The Trislander (Britten-Norman Trislander)


The three engined Trislander takes its inspiration from the configurations of trijets such as the L-1011 and DC-10 in its answer to the need for more power for a stretched version of the Islander (described separately).

Britten-Norman research showed that there existed sufficient market demand to warrant the development of a stretched Islander, and the company concluded that any stretched version would need to offer a 50% increase in internal capacity. The company's novel approach to the need for more power was to add a third engine, rather than two engines of increased power output. A nose mounted engine in the fashion of the Ju-52 was considered, but due to the Islander's nose configuration, BrittenNorman settled on mounting the engine on the vertical tail, resulting in the BN-2A Mk.3 Trislander.

The tail mounted engine involved significant modification to the tail and strengthening of the rear fuselage. Other changes over the Islander include a 2.29m (7ft 6in) fuselage stretch forward of the wing, new main landing gear and larger diameter wheels and tyres.

The first Trislander was in fact converted from the second Islander prototype, and it made the type's first flight on September 11 1970. Early production Trislanders were also conversions of Islanders, while subsequent Trislanders were built on the same production line as the Islander. The first production Trislander flew on March 6 1971, certification was granted on May 14, and first deliveries to a customer occurred on June 29 that year.

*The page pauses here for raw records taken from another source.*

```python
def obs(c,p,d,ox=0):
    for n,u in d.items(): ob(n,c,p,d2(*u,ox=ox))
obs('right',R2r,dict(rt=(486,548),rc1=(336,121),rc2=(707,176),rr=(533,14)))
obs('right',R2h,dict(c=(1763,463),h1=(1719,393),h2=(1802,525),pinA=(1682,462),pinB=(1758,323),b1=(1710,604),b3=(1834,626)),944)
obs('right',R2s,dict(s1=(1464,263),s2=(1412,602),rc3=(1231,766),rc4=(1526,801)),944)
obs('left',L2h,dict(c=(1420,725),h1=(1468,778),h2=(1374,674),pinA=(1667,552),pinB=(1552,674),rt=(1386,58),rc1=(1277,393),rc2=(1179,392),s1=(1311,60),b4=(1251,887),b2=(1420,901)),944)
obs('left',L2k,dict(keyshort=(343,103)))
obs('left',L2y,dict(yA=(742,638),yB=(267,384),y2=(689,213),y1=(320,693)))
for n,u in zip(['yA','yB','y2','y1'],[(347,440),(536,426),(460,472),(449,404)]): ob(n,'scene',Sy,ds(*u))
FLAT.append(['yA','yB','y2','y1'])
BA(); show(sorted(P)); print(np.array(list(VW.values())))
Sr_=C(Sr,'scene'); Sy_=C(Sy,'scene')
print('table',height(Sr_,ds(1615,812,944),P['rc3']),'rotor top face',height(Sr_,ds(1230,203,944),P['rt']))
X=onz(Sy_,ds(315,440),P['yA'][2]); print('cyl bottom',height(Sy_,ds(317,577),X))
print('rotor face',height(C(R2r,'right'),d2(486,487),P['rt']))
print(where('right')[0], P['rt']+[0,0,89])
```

Britten-Norman Trislander production ceased in 1982 after 73 were ordered (by which stage the company had been acquired by Pilatus). Plans to produce the Trislander in the USA as the TriCommutair by the International Aviation Corporation, and in Australia never came to fruition. However one of 12 kits built for the TriCommutair project was assembled in Guernsey in the UK and flew in March 1996.

Design and development

Designed by John Britten and Desmond Roman, the Trislander is a further development of Britten-Norman's better-known Islander aircraft in order to give it a larger carrying capacity. In comparison with the Islander, the Trislander has a stretched fuselage, strengthened, fixed tricycle landing gear and a third engine on the fuselage centre line atop the fin.

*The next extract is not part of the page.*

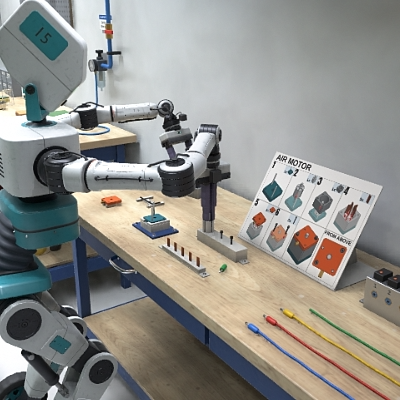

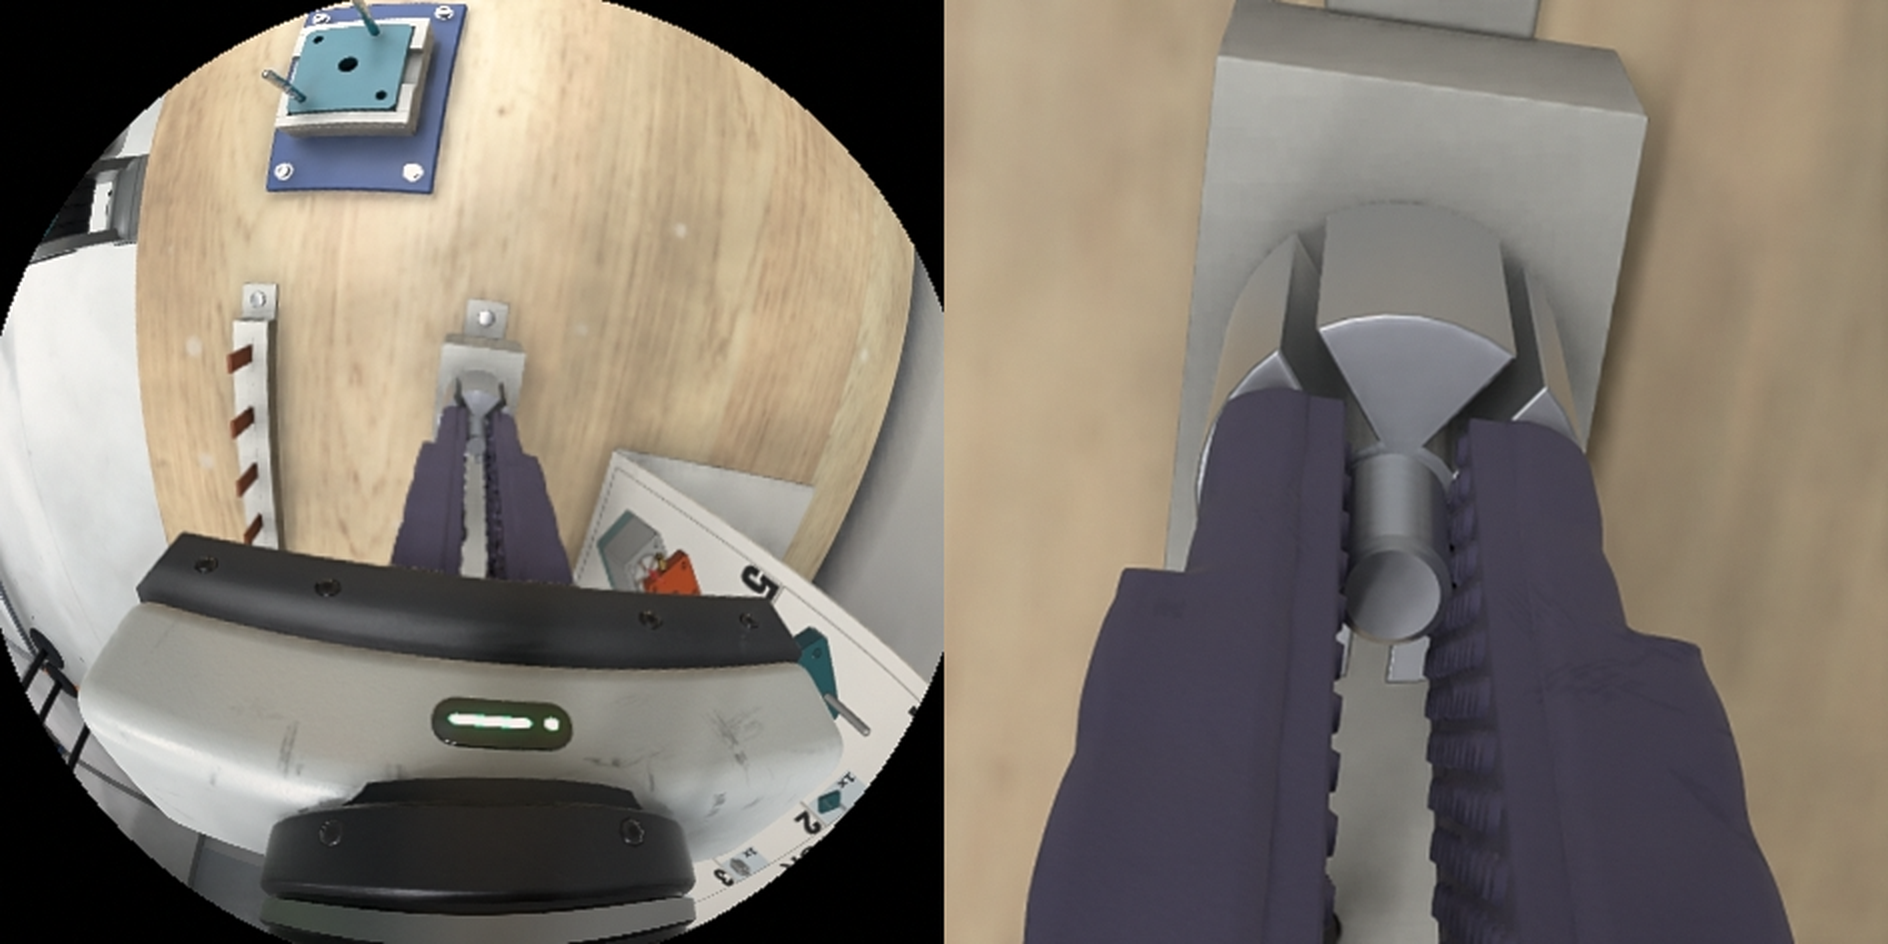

The prototype of the Trislander, which was constructed from the original second Islander prototype, first flew on 11 September 1970. Initial production ceased in 1982 after 73 were ordered. As of January 2008, Britten-Norman was preparing a second production run of the Trislander.

The Trislander has exceptional low speed handling characteristics, extended endurance, increased payload, low noise signature and economical operating costs. Capable of taking off from a 450 metre long landing strip, the Trislander can readily operate from unprepared surfaces.


BN-2A Mk III-1
First production version, with short nose.
BN-2A Mk III-2
Lengthened nose and higher operating weight.
BN-2A Mk III-3
Variant certified for operation in the United States. Fitted with 3 blade propellers on the front two engines.
BN-2A Mk III-4
III-2 fitted with 350lb rocket-assisted takeoff equipment.
Trislander M
Proposed military version, not built.


General characteristics

  • Crew: 1 (2 with co-pilot)
  • Capacity: 17 passengers (16 if co-pilot)
  • Length: 49 ft 3 in (15.01 m)
  • Wingspan: 53 ft 0 in (16.15 m)
  • Height: 14 ft 2 in (4.32 m)
  • Wing area: 337 ft² (31.31 m²)
  • Empty weight: 5,843 lb (2,650 kg)
  • Gross weight: 10,000 lb (4,536 kg)
  • Powerplant: 3 × Avco Lycoming 0-540-E4C5 horizontally-opposed piston engine, 260 hp (194 kW) each


  • Maximum speed: 167 mph (267 km/h)
  • Range: 1,000 miles (1,609 km)
  • Service ceiling: 13,150 ft (4,010 m)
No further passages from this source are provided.